• Proposition 252 - Désespérant - Jean-Luc

     Nous le savions bien, en partant, qu’au retour le frigo serait vide ! Et pour cause, nous avions liquidé tous les stocks dans nos estomacs et le surplus dans une glacière pour satisfaire quelques pique-niques pendant le voyage. Seulement aujourd’hui il nous faut refaire le plein et pour ça la grande surface du coin fera l’affaire.
         Ça fait une plombe que nous sommes là, ma femme, moi à arpenter les rayons du magasin. Caroline, ma femme, hésite continuellement dans ses choix à tel point que je ne me glisse plus dans le débat depuis longtemps ! C’est vrai que c’est un sacré dilemme, entre le produit pas cher qui parait douteux et le plus cher, forcément de marque, qui n’a pas l’air beaucoup mieux ou ceux qui ont des indications inscrites si finement qu’il faudrait un microscope pour les lire. Essayer de comparer dans ces conditions est de l’ordre du casse-tête et comme je ne suis pas un mathématicien forcené...
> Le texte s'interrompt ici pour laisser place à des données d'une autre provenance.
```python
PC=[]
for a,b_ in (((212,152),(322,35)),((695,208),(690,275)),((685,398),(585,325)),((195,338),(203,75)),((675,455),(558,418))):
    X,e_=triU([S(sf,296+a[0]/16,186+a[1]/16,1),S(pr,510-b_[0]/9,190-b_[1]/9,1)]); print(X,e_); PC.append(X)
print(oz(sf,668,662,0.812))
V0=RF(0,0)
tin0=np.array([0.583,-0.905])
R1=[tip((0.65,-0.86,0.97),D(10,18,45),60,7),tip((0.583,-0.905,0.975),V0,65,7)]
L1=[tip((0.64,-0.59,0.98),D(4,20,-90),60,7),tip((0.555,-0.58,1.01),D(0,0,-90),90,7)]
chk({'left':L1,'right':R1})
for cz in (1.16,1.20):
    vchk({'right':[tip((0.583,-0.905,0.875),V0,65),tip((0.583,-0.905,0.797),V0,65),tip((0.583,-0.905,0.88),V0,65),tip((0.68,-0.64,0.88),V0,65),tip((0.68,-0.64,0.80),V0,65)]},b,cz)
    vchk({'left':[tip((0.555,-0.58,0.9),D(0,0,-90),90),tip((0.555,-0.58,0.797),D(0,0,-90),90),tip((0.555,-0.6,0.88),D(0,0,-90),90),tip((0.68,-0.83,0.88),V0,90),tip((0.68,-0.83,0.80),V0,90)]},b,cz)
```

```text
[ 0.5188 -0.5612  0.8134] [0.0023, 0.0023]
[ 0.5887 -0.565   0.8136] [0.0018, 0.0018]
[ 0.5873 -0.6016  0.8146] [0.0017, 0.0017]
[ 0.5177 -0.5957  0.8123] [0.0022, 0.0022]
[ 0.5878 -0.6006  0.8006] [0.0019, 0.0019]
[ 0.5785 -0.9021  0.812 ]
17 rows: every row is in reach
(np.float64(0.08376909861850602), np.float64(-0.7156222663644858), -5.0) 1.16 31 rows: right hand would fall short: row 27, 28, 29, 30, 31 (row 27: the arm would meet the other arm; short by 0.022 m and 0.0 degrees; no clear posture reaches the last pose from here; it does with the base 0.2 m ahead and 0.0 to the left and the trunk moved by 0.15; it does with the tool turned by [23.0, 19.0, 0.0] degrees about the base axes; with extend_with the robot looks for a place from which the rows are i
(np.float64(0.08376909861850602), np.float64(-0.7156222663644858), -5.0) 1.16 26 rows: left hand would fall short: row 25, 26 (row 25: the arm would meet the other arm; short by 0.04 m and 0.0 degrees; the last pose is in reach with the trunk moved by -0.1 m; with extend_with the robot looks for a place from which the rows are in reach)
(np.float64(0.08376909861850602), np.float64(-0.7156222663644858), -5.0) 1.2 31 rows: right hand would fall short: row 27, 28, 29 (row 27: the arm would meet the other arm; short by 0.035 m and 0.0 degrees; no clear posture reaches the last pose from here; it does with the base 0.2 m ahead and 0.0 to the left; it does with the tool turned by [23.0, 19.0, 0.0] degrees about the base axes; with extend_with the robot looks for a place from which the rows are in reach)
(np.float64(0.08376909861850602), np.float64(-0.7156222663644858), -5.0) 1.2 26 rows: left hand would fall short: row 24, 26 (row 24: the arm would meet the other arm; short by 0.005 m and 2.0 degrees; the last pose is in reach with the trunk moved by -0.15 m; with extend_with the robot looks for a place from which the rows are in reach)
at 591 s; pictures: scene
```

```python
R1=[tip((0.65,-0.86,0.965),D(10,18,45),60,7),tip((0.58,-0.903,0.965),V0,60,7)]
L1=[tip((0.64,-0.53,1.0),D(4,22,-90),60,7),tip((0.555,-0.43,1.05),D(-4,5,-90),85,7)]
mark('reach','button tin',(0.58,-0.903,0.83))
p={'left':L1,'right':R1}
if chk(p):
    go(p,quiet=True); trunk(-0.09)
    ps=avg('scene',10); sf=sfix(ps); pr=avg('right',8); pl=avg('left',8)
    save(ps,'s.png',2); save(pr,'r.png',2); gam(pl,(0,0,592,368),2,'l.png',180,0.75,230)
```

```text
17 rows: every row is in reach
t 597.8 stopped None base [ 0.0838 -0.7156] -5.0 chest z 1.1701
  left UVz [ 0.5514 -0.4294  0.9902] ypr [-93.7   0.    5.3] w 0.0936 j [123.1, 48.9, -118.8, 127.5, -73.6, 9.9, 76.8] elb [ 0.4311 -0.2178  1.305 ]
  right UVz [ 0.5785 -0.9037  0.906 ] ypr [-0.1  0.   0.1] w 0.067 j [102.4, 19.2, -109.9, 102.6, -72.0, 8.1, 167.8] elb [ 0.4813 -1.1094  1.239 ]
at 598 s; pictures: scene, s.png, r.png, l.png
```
        Caroline cherche, revient en arrière, retourne sur ses pas et le caddy n’est toujours pas rempli. Elle hésite tellement qu’après bientôt une bonne heure écoulée le caddy est à peine rempli, alors qu’après ce temps, habituellement, il déborde de marchandises et nous avons terminé. Moi, dans tout ça que puis-je faire ?  Rien bien entendu !  Alors je fais comme les autres, nous sommes à quelque chose près tous dans le même cas, nous les maris bien marris de la situation et courbés en deux, avachis sur la barre de direction du chariot, à risquer la scoliose. Pour le moment je suis occupé à me placer à équidistance de deux rayons traquant les allers et retours de ma moitié. Je n’ai toutefois pas la sensation d’être le seul. J’ai croisé le regard d’un collègue se trouvant à l’autre bout du rayon, il avait l’air aussi impatient que moi. Certains à contrario ont avec eux leur Smartphone. Probablement l’auraient-ils eu sans cela, mais là, ils pianotent dessus sans même prêter attention à ce qui se passe autour. C’est eux les plus heureux ! Ils sont dans leur bulle. Leur parcours semble tout tracé, robotisé, ils avaient peut-être plus conscience que moi de ce qui les attendait.
        Lorsque ma moitié s’est adressée à moi tout à l’heure pour recueillir mon assentiment à l’achat d’une marque pour la nourriture du chien j’ai émis d’un ton las : ouais ! Le plus vexant pour moi c’est qu’ayant dit cela, je la voyais remettre le produit dans le rayon et rechercher la marque juste à côté… désespérant !
        De surcroît, c’est qu’aujourd’hui le magasin grouille de monde, la rentrée scolaire approche !  La grande surface a eu beau mettre en rayon fin juin les marchandises scolaires, les retardataires sont légions. Ils ont attendu la dernière minute pour faire les provisions. Et pendant ce temps-là, nous, nous ramons dans les rayons. L’allée centrale ressemble aux couloirs du métro à six heures du soir et nous avons bien de la peine à avancer. La cohue des pousseurs de chariots, entre ceux qui veulent aller tout droit et d’autres qui ne sachant où trouver de quoi satisfaire leur liste de fournitures, provoquent moult embouteillages et vont quelque fois jusqu’à s’invectiver et se regarder de travers.
        Nous essayons de nous approcher des caisses et là, c’est la même chose pour ne pas dire pire, une dizaine de chariots à la suite devant chaque caisse. La corvée n’est pas terminée…    Caroline à l’air d’être satisfaite de ses achats, moi je suis plus sceptique, mais c’est elle qui sait. En rentrant elle va peut-être constater en relisant son ticket de caisse qu’un article a été compté deux fois, ou qu’un prix ne correspond pas à celui qu’elle a cru voir affiché en rayon. Le comble c’est que nous devrons retourner pour contester et comme ce sera notre parole contre la leur, nous n’obtiendrons rien du tout.
        La file s’amenuise tellement lentement que je serai bien tenté de faire une petite sieste accoudé au caddy, en songeant que j’aurai été bien mieux au zinc d’un bar ! Mais Caroline veille au grain et me tiens éveillé d’un coup de coude dans les côtes en me regardant de travers et en ajoutant tout bas à mon oreille… ça ne se fait pas, voyons. Là, j’ai eu la sensation, l’espace d’un instant, d’être redevenu un petit garçon et me suis redressé légèrement honteux, vexé et énervé.